Some extra LaTex options: line numbering and spacing!

  • Try removing the following from the YAML!
---
\usepackage{setspace}\doublespacing
\usepackage{lineno}
\linenumbers
---
  • Try adding the LaTex command \usepackage{endfloat} after header-includes: in the YAML

The body of your article

Now that you are setup with the YAML stucture you can start populating your manuscript with for figures, tables, equations, code and texts! In the minimal example that I created I created two separated Rmd files for the main manuscript and the additional files.

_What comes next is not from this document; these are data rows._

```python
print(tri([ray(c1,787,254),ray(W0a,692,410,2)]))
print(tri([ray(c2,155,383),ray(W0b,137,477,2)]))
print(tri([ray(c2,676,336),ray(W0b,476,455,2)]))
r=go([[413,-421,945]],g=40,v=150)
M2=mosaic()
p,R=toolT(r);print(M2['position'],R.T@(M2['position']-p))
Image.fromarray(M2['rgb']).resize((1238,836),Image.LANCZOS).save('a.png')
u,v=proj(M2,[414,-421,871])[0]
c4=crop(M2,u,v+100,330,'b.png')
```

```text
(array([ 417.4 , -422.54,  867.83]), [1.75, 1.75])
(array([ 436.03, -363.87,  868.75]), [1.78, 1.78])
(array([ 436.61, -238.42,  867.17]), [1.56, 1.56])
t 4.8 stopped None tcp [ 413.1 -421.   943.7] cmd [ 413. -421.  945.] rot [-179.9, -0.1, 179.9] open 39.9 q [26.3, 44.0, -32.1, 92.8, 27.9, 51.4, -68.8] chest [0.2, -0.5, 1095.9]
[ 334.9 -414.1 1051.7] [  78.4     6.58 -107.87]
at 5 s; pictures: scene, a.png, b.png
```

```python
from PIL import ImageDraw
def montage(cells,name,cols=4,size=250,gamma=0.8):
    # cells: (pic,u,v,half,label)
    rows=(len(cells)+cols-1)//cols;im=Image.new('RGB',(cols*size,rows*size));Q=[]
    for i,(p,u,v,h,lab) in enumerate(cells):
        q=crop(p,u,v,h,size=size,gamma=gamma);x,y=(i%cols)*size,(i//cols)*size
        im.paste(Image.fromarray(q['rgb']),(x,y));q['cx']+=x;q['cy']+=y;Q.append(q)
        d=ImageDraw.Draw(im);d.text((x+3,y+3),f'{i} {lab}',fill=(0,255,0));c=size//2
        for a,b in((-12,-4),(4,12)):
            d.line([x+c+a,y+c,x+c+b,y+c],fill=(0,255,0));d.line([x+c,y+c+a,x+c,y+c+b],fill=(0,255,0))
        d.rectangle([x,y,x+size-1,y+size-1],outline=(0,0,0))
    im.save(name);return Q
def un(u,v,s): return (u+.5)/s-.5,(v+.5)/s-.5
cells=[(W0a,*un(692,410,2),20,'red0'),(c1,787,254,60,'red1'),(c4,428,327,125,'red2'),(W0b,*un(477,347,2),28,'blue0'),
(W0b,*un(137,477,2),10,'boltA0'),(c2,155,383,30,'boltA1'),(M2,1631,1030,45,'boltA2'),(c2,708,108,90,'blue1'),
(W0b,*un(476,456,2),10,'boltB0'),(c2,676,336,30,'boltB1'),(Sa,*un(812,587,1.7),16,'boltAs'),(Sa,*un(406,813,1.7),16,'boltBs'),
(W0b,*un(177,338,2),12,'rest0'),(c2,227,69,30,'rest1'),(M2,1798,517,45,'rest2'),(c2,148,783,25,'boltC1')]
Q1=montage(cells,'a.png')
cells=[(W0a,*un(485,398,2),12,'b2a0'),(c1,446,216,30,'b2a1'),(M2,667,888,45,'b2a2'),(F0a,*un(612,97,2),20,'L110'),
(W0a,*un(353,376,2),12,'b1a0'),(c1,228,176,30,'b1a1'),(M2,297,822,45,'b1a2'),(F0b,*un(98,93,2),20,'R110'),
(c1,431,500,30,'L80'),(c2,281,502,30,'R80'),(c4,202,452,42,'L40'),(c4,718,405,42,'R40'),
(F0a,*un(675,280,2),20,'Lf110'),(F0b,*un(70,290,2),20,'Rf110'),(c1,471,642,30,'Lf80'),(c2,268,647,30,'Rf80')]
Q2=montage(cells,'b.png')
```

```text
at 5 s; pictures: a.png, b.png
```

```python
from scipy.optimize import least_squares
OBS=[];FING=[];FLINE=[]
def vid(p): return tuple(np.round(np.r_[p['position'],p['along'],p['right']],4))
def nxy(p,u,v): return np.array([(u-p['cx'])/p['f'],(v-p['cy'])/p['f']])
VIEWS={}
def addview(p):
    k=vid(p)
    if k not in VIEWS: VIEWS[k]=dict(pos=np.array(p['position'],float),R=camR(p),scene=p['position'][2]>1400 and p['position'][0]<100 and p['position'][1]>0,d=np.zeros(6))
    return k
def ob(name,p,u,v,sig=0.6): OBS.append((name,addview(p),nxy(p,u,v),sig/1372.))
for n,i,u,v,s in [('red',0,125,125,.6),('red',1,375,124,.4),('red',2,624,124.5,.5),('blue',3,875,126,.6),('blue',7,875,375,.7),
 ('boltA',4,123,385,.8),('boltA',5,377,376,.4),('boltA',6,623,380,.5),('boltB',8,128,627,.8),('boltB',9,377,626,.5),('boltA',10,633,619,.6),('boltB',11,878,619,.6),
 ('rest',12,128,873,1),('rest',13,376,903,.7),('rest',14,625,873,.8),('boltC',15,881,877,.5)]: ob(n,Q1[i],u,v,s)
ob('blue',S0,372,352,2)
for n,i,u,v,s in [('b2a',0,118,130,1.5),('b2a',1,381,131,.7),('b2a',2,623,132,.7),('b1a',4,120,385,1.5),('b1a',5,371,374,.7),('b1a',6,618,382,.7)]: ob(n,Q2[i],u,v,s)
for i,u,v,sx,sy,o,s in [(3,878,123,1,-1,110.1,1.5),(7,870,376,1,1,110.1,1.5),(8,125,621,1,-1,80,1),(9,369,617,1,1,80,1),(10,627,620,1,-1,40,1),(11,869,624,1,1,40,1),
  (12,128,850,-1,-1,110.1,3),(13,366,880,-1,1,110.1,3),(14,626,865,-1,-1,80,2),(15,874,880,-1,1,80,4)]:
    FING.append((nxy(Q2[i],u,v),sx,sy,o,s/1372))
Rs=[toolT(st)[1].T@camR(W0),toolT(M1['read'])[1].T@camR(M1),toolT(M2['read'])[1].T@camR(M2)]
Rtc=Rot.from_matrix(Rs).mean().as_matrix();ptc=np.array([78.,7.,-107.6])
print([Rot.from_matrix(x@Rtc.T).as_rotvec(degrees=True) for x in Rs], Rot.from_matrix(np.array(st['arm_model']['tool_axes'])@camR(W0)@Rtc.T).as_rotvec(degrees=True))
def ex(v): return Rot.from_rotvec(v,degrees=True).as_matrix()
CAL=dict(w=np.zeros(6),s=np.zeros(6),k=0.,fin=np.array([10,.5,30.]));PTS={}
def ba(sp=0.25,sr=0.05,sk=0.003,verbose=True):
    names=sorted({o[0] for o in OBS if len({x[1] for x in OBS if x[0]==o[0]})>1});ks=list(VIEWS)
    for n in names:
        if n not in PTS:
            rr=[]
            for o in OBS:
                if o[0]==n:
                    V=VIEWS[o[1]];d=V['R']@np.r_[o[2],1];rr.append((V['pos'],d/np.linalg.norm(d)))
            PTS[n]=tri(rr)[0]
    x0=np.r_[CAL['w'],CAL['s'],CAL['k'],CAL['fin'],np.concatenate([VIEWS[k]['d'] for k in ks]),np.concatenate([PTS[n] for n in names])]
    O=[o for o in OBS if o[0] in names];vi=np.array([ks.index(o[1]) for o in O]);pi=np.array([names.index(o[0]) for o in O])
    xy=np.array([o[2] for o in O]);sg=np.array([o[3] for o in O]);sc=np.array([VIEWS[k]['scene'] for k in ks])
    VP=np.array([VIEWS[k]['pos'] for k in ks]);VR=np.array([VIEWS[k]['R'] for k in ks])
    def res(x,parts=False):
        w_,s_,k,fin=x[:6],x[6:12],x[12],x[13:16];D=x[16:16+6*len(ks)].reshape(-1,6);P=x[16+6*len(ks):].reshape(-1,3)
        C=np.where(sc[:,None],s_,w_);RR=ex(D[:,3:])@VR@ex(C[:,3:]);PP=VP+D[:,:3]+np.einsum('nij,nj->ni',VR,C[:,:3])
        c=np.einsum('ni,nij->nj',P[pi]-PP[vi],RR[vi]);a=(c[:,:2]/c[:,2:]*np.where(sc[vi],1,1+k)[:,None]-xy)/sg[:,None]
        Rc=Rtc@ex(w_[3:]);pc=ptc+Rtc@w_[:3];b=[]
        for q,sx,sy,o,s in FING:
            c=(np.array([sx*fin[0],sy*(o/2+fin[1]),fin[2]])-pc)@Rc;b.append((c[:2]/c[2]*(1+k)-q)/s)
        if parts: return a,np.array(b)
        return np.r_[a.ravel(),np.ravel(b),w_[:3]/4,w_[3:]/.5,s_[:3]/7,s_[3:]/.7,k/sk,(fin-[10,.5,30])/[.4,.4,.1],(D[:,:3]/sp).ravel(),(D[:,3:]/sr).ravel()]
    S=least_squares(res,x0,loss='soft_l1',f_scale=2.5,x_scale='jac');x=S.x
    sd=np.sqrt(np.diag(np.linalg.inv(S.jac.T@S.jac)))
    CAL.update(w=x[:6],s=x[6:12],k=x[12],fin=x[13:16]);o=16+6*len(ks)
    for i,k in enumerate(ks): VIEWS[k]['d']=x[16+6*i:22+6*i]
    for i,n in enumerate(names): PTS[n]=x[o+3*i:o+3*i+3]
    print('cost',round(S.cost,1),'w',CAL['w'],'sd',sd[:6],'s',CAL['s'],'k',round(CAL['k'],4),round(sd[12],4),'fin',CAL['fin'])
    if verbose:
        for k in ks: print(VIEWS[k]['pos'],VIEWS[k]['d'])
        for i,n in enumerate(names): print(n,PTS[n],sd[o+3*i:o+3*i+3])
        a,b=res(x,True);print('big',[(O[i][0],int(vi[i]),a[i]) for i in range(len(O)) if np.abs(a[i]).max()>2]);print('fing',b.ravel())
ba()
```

This is because the manuscript could become really long and you might be better of splitting the two parts.

Approaches to real-time collaboration with co-authors

  • Setup a GitHub account and push/pull changes with your collaborators
  • Checkout Overleaf for real-time collaboration on LaTex file. Have a read at this blog post that discuss working with Git, RStudio and Overleaf at the same time. The drawback is that, while it is easy to go from Rmd to .tex with the YAML option keep_tex: true, it is not the same on the other way around. However, it is worth checking it out since it offers plenty of journal LaTex templates!